Why Bad Healthcare Policy Makes for Bad Politics, Too

Like you, dear reader, I have watched in horror and confusion as the nutty Sarah Palin wing of the Republican Party has sent vacationing Democrats scurrying for cover. The fodder for so many SNL parodies we thought were well mocked and deeply buried reemerge. According to the papers of record, the angry white man (and wife) making accusations of communism, fascism and euthanasia are signs of a tectonic political shift, a changing momentum. Obama has been caught flat-footed, they write, grasping for the correct strategy that will quash this unsettling freak show. Pundits ferret out tactical missteps and well-wishers propose technocratic solutions for a poll-driven establishment -- why can't Rahm Emanuel and David Axelrod figure this one out?

The Democrats seem hobbled by small-scale protests that would have been quickly dispatched with teargas and mass arrests had they come from the Left. The Teabagging-Birthmen have saved some of their sharpest barbs for the Senatorial gerontocracy, issuing threats of hypothetical death under "Obamacare." The fabulous "Death Panel" lies have become the story, winning the day by virtue of being seriously considered. If only the Left's fact-based claims against disastrous, NAFTA-style trade agreements received such vigorous media attention.
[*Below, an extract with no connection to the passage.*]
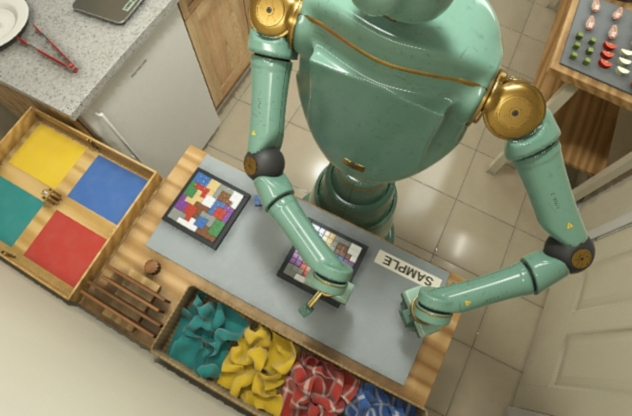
Investors Business Daily went so far as to use Stephen Hawking to slander the British National Health Service, saying that the physicist would have died under the socialized system. Hawking, of course, is British, and credits the NHP with keeping him alive.

But the problem here is not bad strategy -- it's crappy policy. Obama's healthcare plan -- full of odd stakeholder triangulations, backroom deals with Big Pharma, and lavish concessions to Chairman Baucus and private insurers -- is confusing and falls way short of the campaign's lofty rhetoric. Establishment pols say political infeasibility makes single-payer healthcare a non-starter, but the recent political tragicomedy unfolding in VFWs and gymnasiums across America have only left the Left dispirited and brought the Right, smelling blood, to the warpath.

The spontaneous grassroots energy of 2008 has evaporated. Only some unions and groups with built-in mobilizing capacity (and long-term relationships of institutional dependency with the Democratic Party) are confronting the Don't-Tread-On-Mees en masse. And things are only getting worse; the political stupidity of responding to a non-existent mass constituency, so-called "centrism," advances towards its perverse end: The "public option," almost the only good thing about this proposal, is going to be dropped.

But this is the bed the Administration (and the inside-the-Beltway institutional Left) made for itself. Instead of demanding what we know is best (single-payer universal healthcare) and compromising on a not so great improvement (a public option competing against the private vampires), the big Left-of-Center institutions started out with middling demands, and here we are, left with nothing.

As the teabaggers make clear, this is about a whole lot more than healthcare. For the town hall crashers, healthcare is a proxy fight in a broader war of attrition that seeks nothing short of an early hobbling -- nay, overthrow -- of Obama. Yet without a healthcare plan that's worth standing up for, I don't think I'm down for confronting the crazies, utterly terrifying though they may be. We should be willing to compromise, but the absence of a public option would be pure capitulation.